Investment funds that snapped up billions of euro of Irish property and business loans after the financial crisis may use Covid-related breaches of loan covenants to take control of assets this year as a third lockdown hits the economy, according to a leading insolvency expert.
It comes as mainstream lenders have temporarily eased swathes of lending covenants to help businesses get through the worst of the pandemic, according to banking and loan restructuring sources. Lending covenants are terms attached to loans that allow lenders to demand immediate repayment if certain targets such as earnings or an asset value fall below a certain level, relative to the size of borrowings.

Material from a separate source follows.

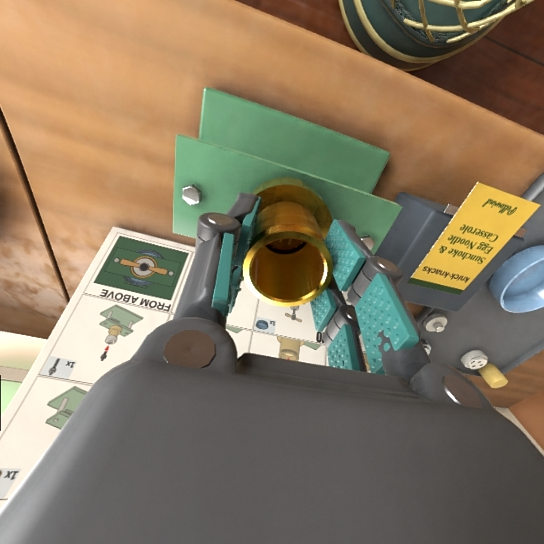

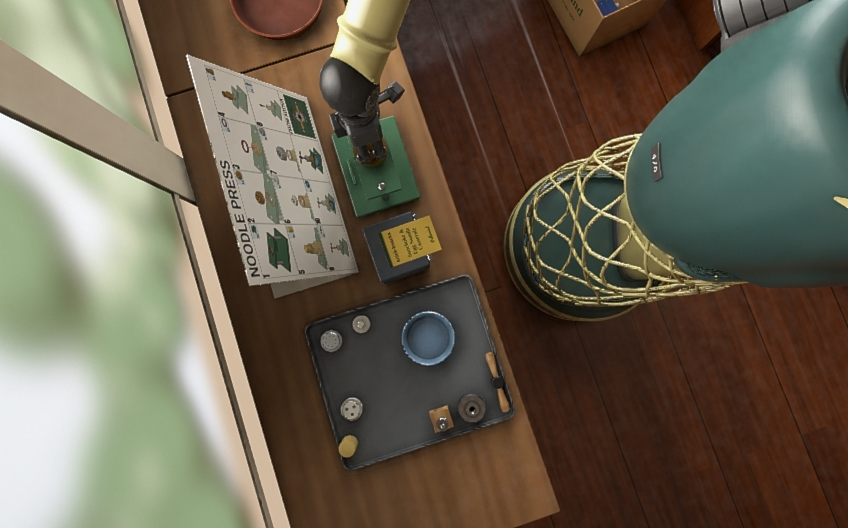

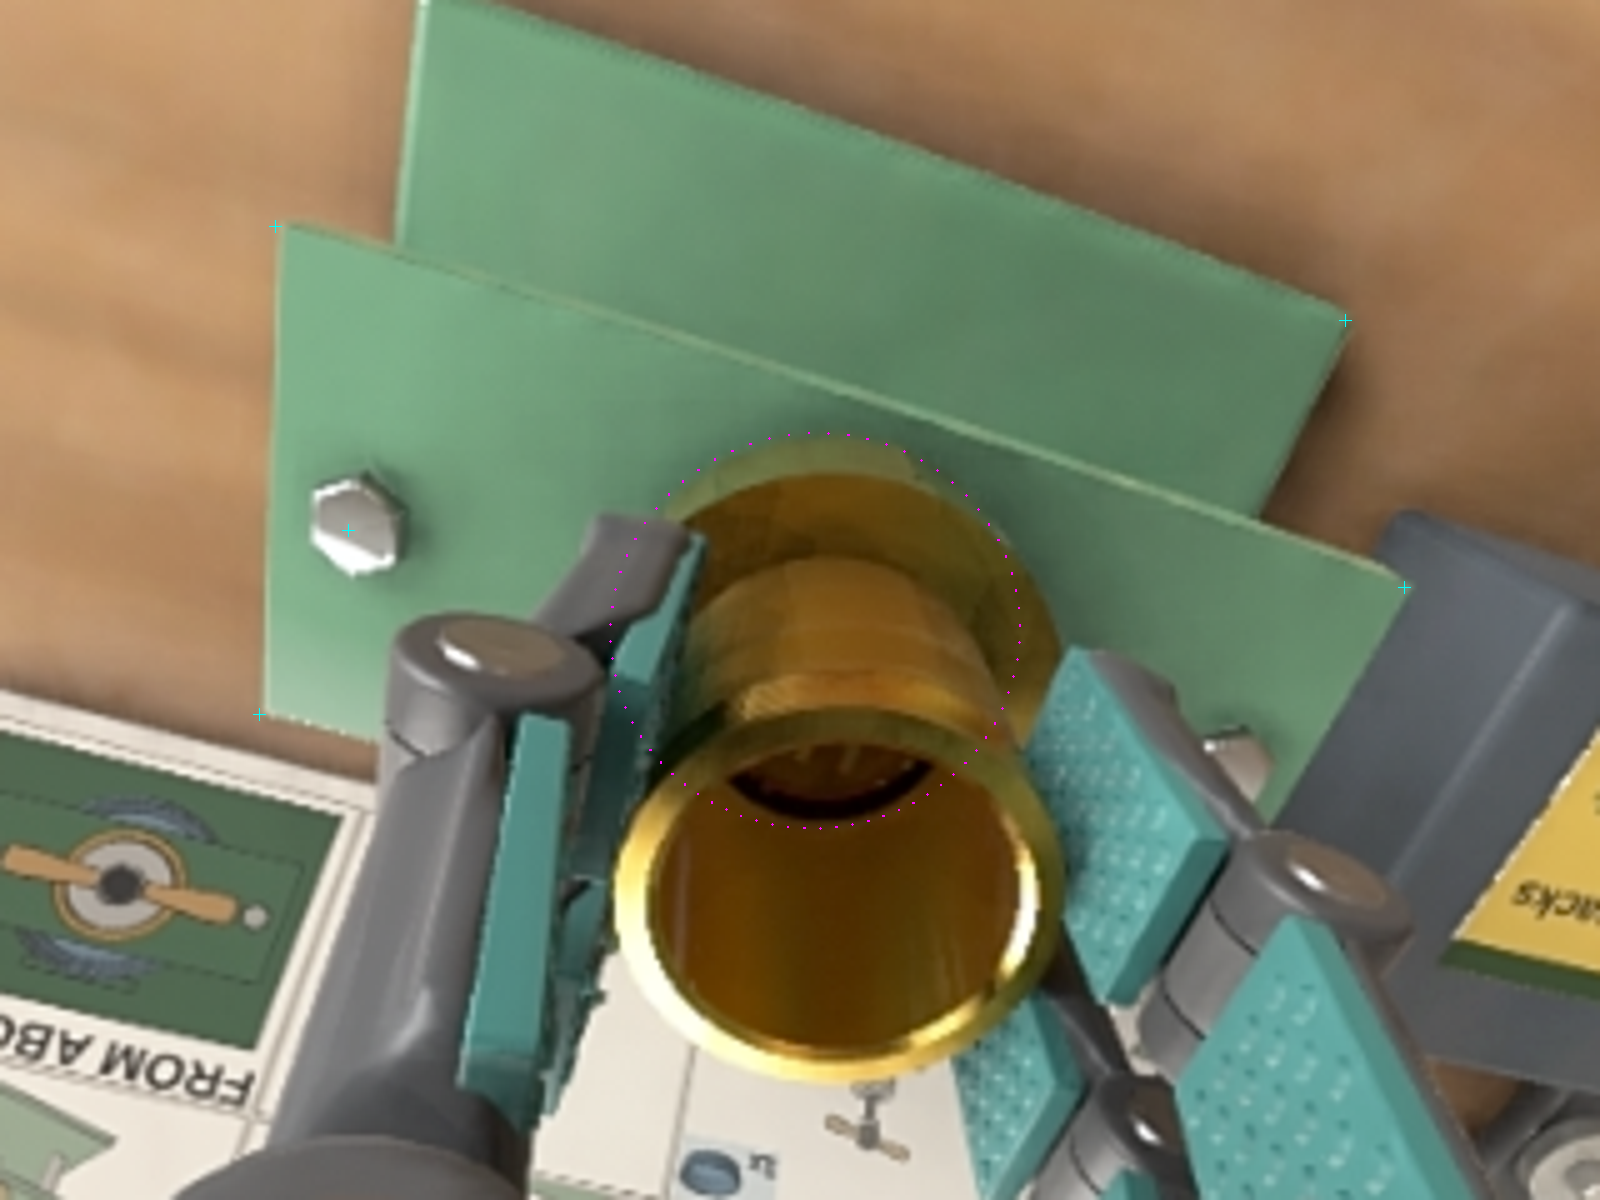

"I have seen some SMEs being reminded in recent times of potential covenant breaches by funds," said Neil Hughes, insolvency practitioner and managing partner of Baker Tilly Chartered Accountants in Ireland, who declined to give details of specific cases.
“There is a big concern that some of these may take a hostile approach and try to take over underlying assets under a loan-to-own strategy. The motivations of these funds are changing all the time.”
Full repayments
Of the 33,000 SME loan accounts that availed of Covid-19 payment breaks on €5.5 billion of loans last year from banks, fewer than half had returned to making full payments on their original loan terms by the end of November, according to Banking & Payments Federation Ireland data. Some 5.7 per cent are not making full repayments, while a further 45.4 per cent are repaying on an extended term.
Hotels, non-food retail, retail property, leisure and entertainment industry businesses have been the worst affected by the coronavirus crisis.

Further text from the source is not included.